On a positive note, now that I am not stressing or frustrated with school stuff I have been able to do more with my kids, work on their homeschooling and getting outside more too. I am starting to feel a little better about things as they are right now, and am looking forward to working thigns out for the future....
By the way I have a great site for those who would like to see some emotions that the baby can really feel and demonstrate them.... this is a video clip of a baby crying in-utero!

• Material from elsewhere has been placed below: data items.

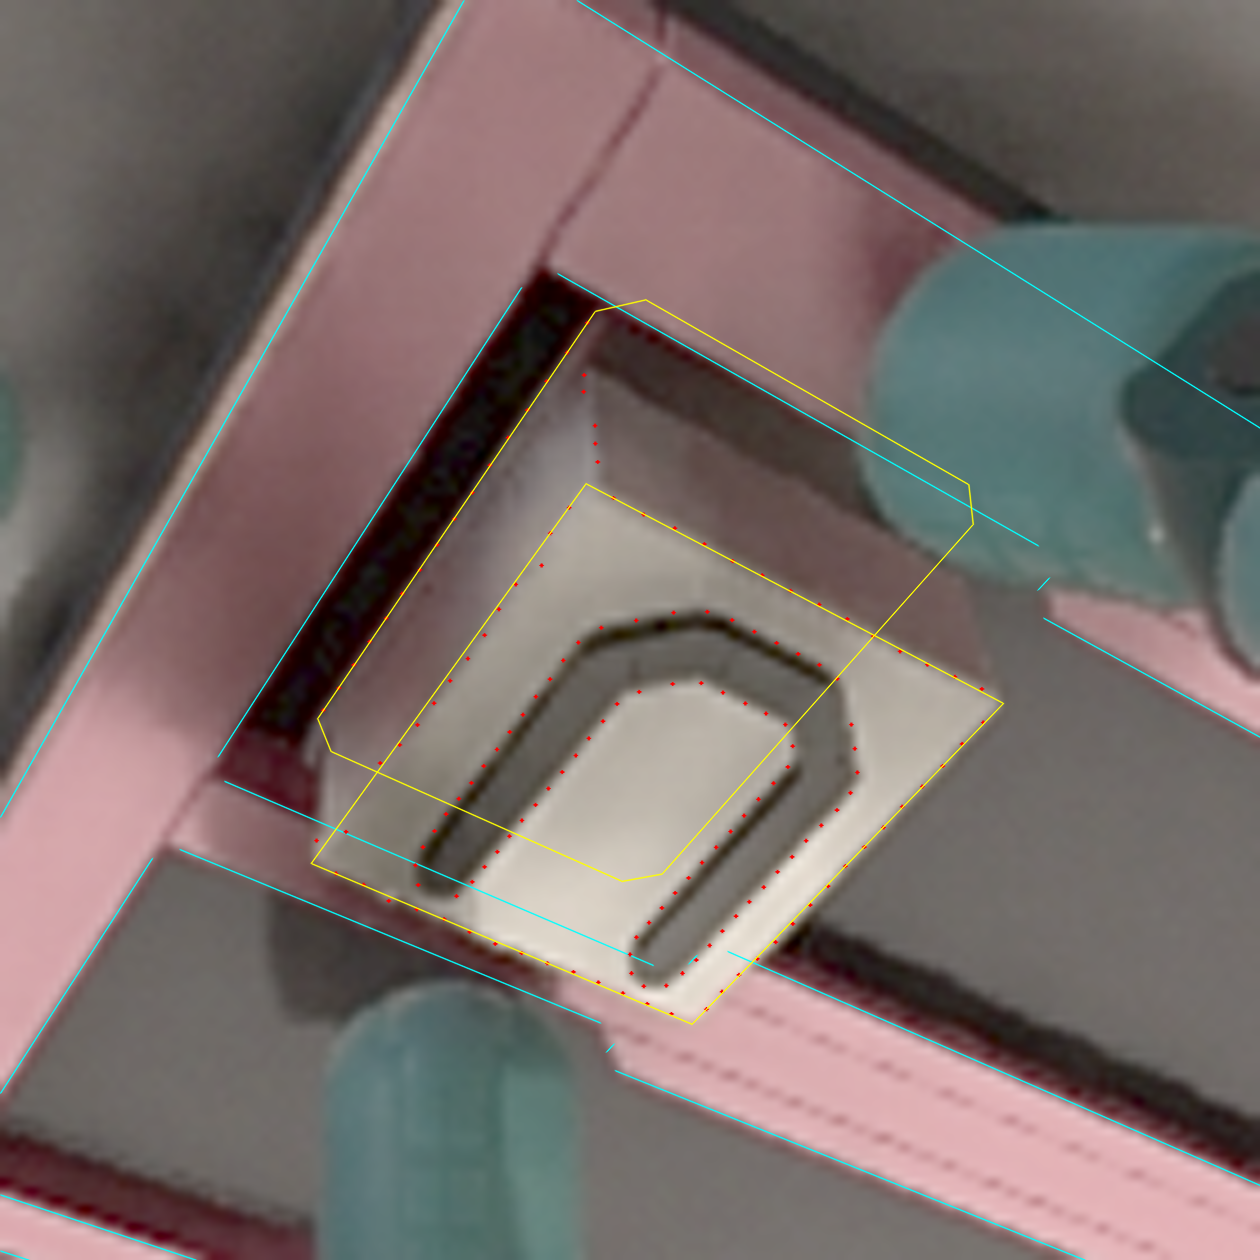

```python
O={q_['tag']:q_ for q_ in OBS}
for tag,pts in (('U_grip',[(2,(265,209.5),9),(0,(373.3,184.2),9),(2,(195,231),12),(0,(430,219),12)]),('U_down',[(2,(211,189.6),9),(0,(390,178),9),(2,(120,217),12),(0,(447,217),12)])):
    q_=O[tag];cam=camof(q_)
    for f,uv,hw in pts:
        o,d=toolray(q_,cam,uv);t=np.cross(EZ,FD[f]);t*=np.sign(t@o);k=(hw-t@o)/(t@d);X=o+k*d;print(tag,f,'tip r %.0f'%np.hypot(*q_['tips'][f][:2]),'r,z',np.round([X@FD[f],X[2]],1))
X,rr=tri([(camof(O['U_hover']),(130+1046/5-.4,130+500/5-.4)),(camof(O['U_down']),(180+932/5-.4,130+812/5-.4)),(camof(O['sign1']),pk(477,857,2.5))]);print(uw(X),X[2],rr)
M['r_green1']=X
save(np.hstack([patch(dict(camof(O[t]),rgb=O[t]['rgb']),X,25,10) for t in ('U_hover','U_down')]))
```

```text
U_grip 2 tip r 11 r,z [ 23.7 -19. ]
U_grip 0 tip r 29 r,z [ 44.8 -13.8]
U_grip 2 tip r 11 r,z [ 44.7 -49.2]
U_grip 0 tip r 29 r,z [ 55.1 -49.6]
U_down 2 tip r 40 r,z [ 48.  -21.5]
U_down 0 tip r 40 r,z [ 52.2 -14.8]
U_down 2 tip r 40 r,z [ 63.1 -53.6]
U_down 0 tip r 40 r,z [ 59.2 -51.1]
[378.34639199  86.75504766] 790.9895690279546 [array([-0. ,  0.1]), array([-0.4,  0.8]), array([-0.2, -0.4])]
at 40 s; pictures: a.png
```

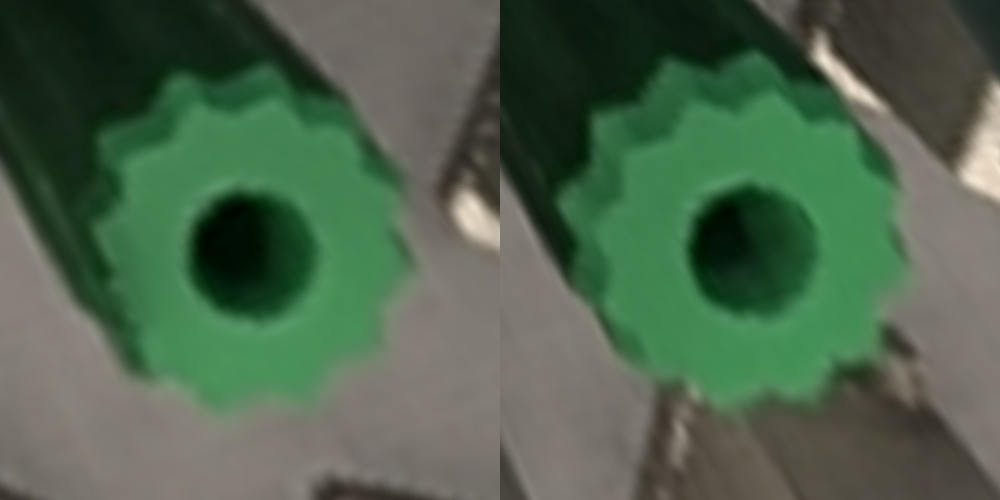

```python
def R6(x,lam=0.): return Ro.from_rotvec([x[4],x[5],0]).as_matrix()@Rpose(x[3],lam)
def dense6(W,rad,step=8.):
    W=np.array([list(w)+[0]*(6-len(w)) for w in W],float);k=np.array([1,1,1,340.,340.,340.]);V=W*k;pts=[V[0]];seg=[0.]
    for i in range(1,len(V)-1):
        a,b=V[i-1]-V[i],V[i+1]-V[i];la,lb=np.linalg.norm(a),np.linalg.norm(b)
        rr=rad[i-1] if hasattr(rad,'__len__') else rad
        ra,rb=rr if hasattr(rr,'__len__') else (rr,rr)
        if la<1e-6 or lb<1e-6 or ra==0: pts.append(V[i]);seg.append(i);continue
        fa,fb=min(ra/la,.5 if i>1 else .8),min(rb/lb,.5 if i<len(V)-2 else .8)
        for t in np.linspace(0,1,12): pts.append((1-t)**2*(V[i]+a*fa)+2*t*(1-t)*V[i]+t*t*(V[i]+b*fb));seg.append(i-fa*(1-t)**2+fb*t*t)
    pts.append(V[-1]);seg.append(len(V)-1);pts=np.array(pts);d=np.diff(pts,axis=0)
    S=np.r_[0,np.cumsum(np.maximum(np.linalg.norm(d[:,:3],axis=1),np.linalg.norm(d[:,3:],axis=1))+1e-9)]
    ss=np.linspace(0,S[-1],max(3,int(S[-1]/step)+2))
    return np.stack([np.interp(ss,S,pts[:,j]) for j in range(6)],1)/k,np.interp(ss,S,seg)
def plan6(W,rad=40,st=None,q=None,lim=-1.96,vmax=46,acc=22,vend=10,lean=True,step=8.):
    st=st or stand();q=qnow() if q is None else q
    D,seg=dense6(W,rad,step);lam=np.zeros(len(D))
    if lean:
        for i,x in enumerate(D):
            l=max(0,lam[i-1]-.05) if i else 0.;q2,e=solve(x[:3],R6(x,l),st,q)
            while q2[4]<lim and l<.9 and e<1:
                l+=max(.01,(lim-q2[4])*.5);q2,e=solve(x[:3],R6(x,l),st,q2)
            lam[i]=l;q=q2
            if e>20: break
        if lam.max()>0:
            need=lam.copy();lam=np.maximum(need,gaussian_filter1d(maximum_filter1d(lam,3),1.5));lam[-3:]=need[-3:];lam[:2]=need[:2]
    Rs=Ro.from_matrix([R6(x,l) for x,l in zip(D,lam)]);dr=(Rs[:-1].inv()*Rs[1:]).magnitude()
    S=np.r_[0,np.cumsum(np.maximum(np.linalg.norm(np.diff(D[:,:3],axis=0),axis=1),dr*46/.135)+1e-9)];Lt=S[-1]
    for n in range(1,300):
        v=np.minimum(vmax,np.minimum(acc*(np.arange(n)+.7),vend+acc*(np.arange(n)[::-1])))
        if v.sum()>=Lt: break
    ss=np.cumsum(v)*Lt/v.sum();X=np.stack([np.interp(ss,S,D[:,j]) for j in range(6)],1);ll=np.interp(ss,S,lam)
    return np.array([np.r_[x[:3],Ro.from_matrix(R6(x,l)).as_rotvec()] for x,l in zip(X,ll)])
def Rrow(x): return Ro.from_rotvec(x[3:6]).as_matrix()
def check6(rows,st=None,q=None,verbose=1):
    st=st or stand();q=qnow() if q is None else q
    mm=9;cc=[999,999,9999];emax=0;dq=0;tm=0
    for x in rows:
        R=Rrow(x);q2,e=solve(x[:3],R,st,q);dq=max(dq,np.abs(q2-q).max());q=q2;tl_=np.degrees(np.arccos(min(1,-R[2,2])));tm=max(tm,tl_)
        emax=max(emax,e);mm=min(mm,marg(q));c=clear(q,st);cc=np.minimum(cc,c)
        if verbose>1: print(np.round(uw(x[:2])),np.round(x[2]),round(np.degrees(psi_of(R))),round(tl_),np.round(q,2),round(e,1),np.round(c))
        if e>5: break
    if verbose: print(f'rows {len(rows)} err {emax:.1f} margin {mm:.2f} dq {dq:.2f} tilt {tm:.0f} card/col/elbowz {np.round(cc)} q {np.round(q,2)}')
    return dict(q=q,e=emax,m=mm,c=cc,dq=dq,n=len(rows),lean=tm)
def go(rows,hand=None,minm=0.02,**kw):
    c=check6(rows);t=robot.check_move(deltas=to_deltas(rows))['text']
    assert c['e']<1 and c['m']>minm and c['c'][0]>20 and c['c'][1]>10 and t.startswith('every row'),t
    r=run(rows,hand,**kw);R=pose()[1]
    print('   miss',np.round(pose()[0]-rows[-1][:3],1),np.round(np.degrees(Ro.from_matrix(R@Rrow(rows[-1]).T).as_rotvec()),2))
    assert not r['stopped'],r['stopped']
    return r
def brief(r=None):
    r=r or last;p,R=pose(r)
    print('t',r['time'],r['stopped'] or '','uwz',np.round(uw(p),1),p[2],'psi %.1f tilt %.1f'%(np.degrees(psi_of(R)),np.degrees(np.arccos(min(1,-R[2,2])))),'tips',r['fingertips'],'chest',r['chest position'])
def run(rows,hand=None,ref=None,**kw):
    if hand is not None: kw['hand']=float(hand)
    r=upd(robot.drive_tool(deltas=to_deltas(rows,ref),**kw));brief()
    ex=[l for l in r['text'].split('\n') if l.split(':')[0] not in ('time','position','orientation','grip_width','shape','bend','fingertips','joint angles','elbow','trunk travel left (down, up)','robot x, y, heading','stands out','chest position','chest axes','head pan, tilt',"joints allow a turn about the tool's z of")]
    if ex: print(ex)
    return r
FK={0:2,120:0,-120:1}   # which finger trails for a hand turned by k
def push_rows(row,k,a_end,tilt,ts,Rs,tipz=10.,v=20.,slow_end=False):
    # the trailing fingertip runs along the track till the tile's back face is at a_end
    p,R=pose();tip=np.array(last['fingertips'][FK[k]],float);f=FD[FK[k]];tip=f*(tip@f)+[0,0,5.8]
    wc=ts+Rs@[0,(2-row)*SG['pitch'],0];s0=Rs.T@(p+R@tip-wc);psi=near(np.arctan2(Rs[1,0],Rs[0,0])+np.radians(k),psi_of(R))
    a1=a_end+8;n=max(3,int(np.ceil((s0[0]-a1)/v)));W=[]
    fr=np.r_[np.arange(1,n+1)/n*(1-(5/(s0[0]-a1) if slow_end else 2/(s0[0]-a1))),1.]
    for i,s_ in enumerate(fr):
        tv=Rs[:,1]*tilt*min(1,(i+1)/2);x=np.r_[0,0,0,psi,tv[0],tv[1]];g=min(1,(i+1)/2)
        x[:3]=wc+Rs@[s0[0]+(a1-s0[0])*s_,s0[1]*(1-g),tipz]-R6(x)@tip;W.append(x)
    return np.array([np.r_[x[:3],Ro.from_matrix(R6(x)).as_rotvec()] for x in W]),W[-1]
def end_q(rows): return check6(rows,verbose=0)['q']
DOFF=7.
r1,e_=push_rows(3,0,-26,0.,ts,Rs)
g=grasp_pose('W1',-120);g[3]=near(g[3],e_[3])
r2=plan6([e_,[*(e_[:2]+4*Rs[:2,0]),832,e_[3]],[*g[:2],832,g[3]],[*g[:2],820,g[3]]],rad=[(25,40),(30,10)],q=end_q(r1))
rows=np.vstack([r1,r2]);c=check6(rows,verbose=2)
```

http://dsc.discovery.com/news/media/fetalcryingvideo.html
you'll probably need to cut and paste it - enjoy!
April 18th
Finally begining to feel better now. I am still incredibly exhausted and have night sickness after supper, but I have way more energy and able to get some things done around the house. By the evening I feel totally done but at least I can do most of the things I want to during the day - I think the weather change is helping a lot too. I am still working. running my daycare and photography businesses, but thankfully it isn't overwhelmingly busy.
My partner, Wade, has been so fantastic. He is so patient and tries hard to sympathize with me... as shows his 10lb weight gain and mysterious lower back pains. : ) We are looking at buying a new house so we can move our family together and start out fresh.... This is Wade's first biological child, though he is a wonderful father to my other two from a previous realationship. We never moved in together b/c I didn't want us to live together until we got married, but as usual things haven't really gone to plan. ;)
Anyway, we finally have a prenatal doctor who is really laid back, hands in pockets and willing to let me do things how I want from start to finish, which is a big relief for me. I am a self birther... meaning I don't like ppl talking, touching or otherwise involved with me - that all distracts we too much and I can't handle the pains as well. We are looking at hiring a doula to support Wade though, with this being his first we aren't sure how he'll handle the pressures and stresses that inevitably coem with labour and delivery. My sister will be there as well to help coach him and me as she knows how it goes with me since she has been my labour partner through the last two as well.
Anyway... things are going better and are definatly looking up!